Даниелю стало так горько, что он сказал первое пришедшее в голову:
– Здесь мы когда-то жили.
Он кивнул в сторону Уотерхауз-сквер и сдвинулся вперёд, чтобы увидеть дом, выстроенный его братом Релеем на месте того, в котором взорвали Дрейка. Таким образом, его колени почти упёрлись в колени мистера Тредера. Тот, судя по всему, знал историю гибели Дрейка, поэтому хранил сочувственное молчание, пока карета не проехала площадь. Глядя снизу вверх на силуэты городских крыш, Даниель был потрясён зрелищем огромного купола – нового собора Святого Павла. Тут карета свернула на Холборн, и купол пропал из виду.
– Вы что-то говорили о банках? – спросил Даниель в безнадёжной попытке вычистить из головы образ Роджера Комстока, тычущего свой поганый хер в племянницу Исаака.
– В последние годы всё обернулось очень плохо, очень плохо для вигов! – отвечал мистер Тредер, радуясь случаю поговорить о несчастьях Альянса. – Банкротство вынудило Англию просить мира, не добившись главной цели войны. Немудрено, что Мальборо с позором бежал из страны!
– И всё же мне не верится, что торговля с Ост-Индией может надолго заглохнуть.
Мистер Тредер подался вперёд, готовый ответить, но тут кучер обратился к нему с вопросом.
– Мистер Уотерхауз, если вы любезно назовёте место, куда вас следует доставить, я почту за честь выполнить ваше пожелание.
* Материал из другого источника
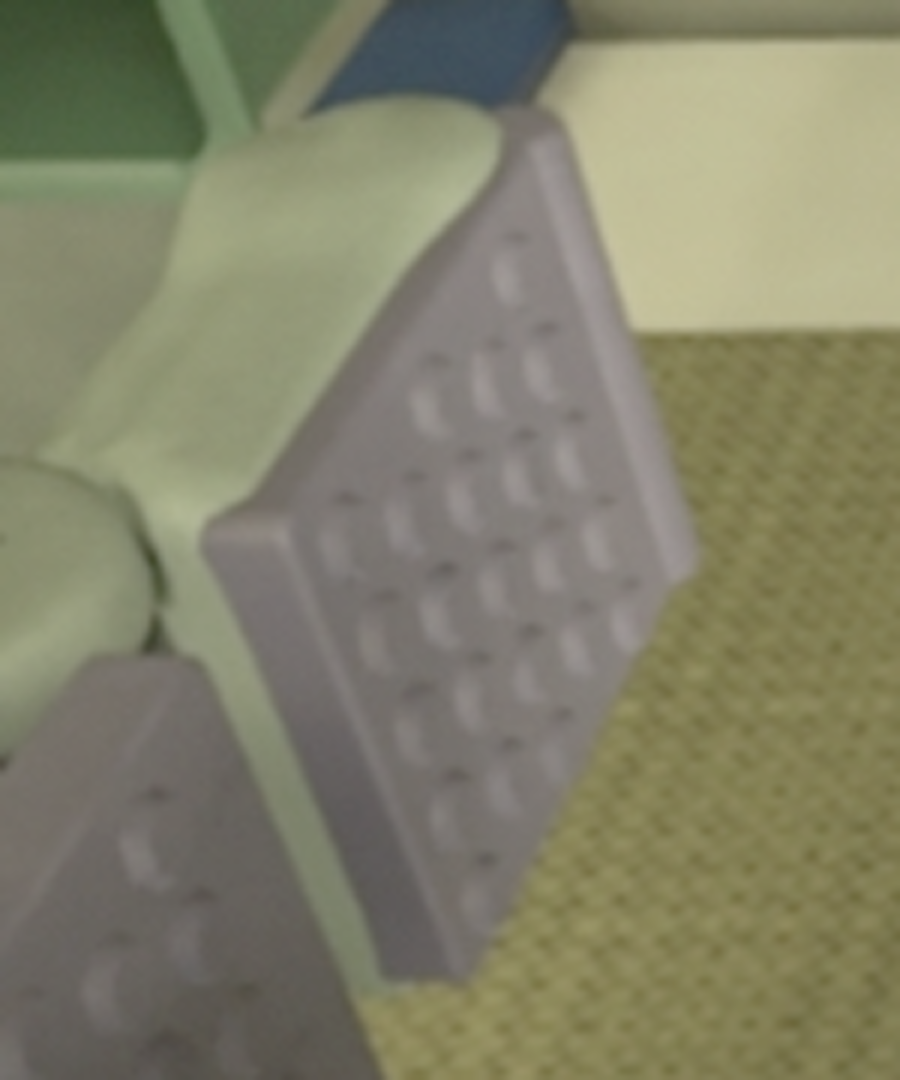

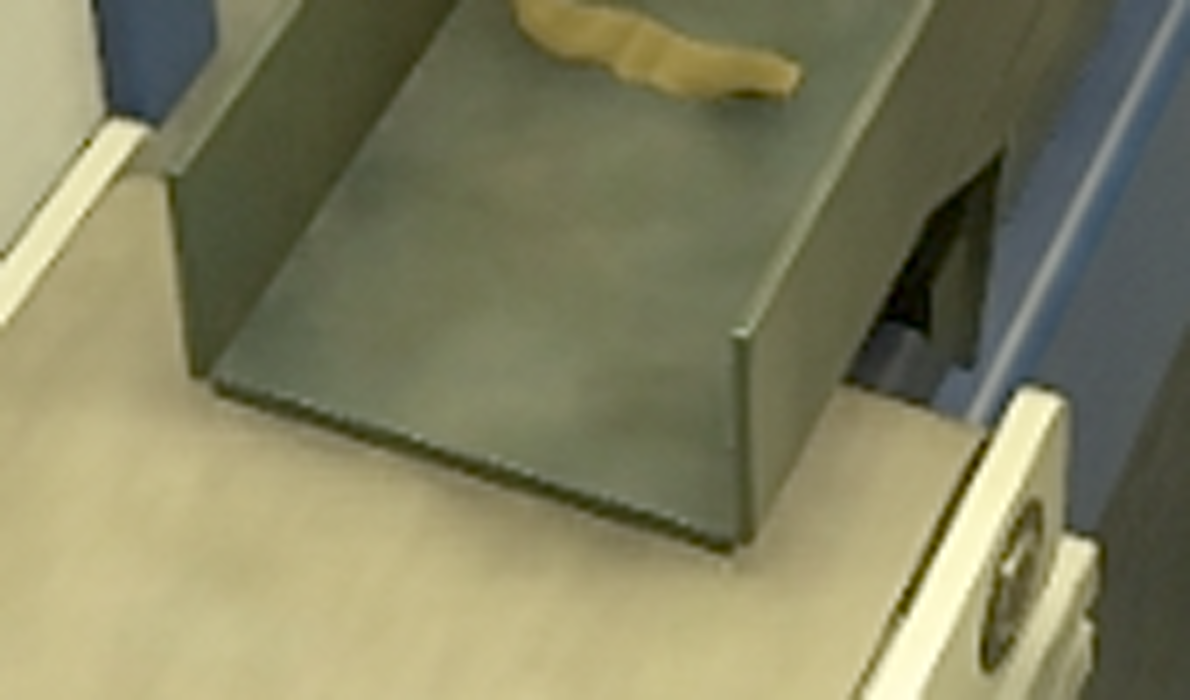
Мы приближаемся к Холборнскому мосту, ворота и стена Сити уже видны, и вам надо решать сейчас, если только вы не хотите ехать со мною на Чендж-аллею.
– Очень великодушно с вашей стороны, мистер Тредер. Я остановлюсь в Королевском обществе.
– Хорошо, сударь! – крикнул кучер, отлично слышавший все разговоры в карете, когда это требовалось. Он перенёс внимание на лошадей и тут же обратился к ним на совсем другом языке.
– Жаль, что Королевское общество переехало из Грешем-колледжа, – заметил мистер Тредер.
– Деликатность ваших выражений, сэр, не перестаёт меня изумлять, – вздохнул Даниель. Королевское общество пытались выкинуть из старого здания с тех самых пор, как в тысяча семьсот третьем году скончался Роберт Гук, долгие годы отстаивавший право аренды с обычным своим остервенелым упорством. Без Гука можно было только оттягивать неизбежное, и четыре года назад Общество перебралось в окрестности Флит-стрит. – Те из нас, кто имел глупость вложиться в строительство нового здания, употребляют слова покрепче, чем просто «жаль».
– Кстати, раз уж вы заговорили о вложениях. Я как раз хотел сказать, что если бы мы везли вас в Грешем-колледж, то проехали бы мимо здания на Треднидл и Бишопсгейт, которое можно по справедливости назвать новым чудом света.
– Неужто это ваша контора?
Мистер Тредер вежливо хохотнул. Тут карета замедлила ход и накренилась назад, так что Даниель навис над своим спутником. Они ехали в гору. Взгляд мистера Тредера метнулся от левого окна к правому и остановился на кладбище Святого Андрея; серые надгробья таяли в ранних сумерках до нелепости короткого зимнего дня. Даниель, который даже при ярком солнечном свете с трудом узнал бы изменившийся Лондон, только сейчас понял, что они по-прежнему едут на восток по Хай-Холборн и миновали уже два поворота к Флит-стрит – Чансери и Феттер-лейн. За церковью Святого Андрея можно было свернуть на Шу-лейн, но карета проехала и её. Они приближались к тому месту, где Холборн перемахивает Флитскую канаву, словно сельский джентльмен – навозную кучку.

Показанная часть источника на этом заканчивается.